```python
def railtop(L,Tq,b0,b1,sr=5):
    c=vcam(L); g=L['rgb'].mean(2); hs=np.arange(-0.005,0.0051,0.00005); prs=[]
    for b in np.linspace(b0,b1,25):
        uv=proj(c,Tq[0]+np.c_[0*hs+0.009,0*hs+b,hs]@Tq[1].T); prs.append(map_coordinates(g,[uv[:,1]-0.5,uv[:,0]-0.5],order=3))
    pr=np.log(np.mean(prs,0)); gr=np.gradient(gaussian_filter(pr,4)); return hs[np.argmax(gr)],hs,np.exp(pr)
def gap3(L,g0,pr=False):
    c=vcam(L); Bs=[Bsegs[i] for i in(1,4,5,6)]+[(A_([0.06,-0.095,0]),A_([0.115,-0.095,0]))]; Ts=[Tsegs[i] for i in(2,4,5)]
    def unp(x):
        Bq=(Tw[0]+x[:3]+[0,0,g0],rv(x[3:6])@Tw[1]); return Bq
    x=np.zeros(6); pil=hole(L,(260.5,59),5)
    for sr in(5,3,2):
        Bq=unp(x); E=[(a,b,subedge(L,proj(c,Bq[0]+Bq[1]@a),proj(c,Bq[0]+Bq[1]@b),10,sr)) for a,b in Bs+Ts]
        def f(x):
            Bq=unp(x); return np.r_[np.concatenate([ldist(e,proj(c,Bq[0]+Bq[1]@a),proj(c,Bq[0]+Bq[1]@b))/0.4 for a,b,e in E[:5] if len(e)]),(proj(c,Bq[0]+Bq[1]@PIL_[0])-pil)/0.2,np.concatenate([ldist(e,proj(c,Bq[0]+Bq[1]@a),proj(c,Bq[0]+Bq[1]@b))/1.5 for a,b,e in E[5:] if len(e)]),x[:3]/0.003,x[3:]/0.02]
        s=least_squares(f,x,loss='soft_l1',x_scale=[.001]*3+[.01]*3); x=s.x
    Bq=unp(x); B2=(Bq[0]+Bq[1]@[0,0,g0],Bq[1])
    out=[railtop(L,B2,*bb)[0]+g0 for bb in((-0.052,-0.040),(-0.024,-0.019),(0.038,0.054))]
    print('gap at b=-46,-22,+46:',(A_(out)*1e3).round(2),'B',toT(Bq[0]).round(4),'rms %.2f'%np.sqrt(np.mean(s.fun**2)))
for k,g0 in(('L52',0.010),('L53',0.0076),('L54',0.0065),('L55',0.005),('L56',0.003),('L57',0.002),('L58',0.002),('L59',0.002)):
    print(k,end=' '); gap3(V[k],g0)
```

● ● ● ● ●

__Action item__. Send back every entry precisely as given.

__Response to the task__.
```python
def railtop(L,Tq,b0,b1,sr=5):
    c=vcam(L); g=L['rgb'].mean(2); hs=np.arange(-0.005,0.0051,0.00005); prs=[]
    for b in np.linspace(b0,b1,25):
        uv=proj(c,Tq[0]+np.c_[0*hs+0.009,0*hs+b,hs]@Tq[1].T); prs.append(map_coordinates(g,[uv[:,1]-0.5,uv[:,0]-0.5],order=3))
    pr=np.log(np.mean(prs,0)); gr=np.gradient(gaussian_filter(pr,4)); return hs[np.argmax(gr)],hs,np.exp(pr)
def gap3(L,g0,pr=False):
    c=vcam(L); Bs=[Bsegs[i] for i in(1,4,5,6)]+[(A_([0.06,-0.095,0]),A_([0.115,-0.095,0]))]; Ts=[Tsegs[i] for i in(2,4,5)]
    def unp(x):
        Bq=(Tw[0]+x[:3]+[0,0,g0],rv(x[3:6])@Tw[1]); return Bq
    x=np.zeros(6); pil=hole(L,(260.5,59),5)
    for sr in(5,3,2):
        Bq=unp(x); E=[(a,b,subedge(L,proj(c,Bq[0]+Bq[1]@a),proj(c,Bq[0]+Bq[1]@b),10,sr)) for a,b in Bs+Ts]
        def f(x):
            Bq=unp(x); return np.r_[np.concatenate([ldist(e,proj(c,Bq[0]+Bq[1]@a),proj(c,Bq[0]+Bq[1]@b))/0.4 for a,b,e in E[:5] if len(e)]),(proj(c,Bq[0]+Bq[1]@PIL_[0])-pil)/0.2,np.concatenate([ldist(e,proj(c,Bq[0]+Bq[1]@a),proj(c,Bq[0]+Bq[1]@b))/1.5 for a,b,e in E[5:] if len(e)]),x[:3]/0.003,x[3:]/0.02]
        s=least_squares(f,x,loss='soft_l1',x_scale=[.001]*3+[.01]*3); x=s.x
    Bq=unp(x); B2=(Bq[0]+Bq[1]@[0,0,g0],Bq[1])
    out=[railtop(L,B2,*bb)[0]+g0 for bb in((-0.052,-0.040),(-0.024,-0.019),(0.038,0.054))]
    print('gap at b=-46,-22,+46:',(A_(out)*1e3).round(2),'B',toT(Bq[0]).round(4),'rms %.2f'%np.sqrt(np.mean(s.fun**2)))
for k,g0 in(('L52',0.010),('L53',0.0076),('L54',0.0065),('L55',0.005),('L56',0.003),('L57',0.002),('L58',0.002),('L59',0.002)):
    print(k,end=' '); gap3(V[k],g0)
```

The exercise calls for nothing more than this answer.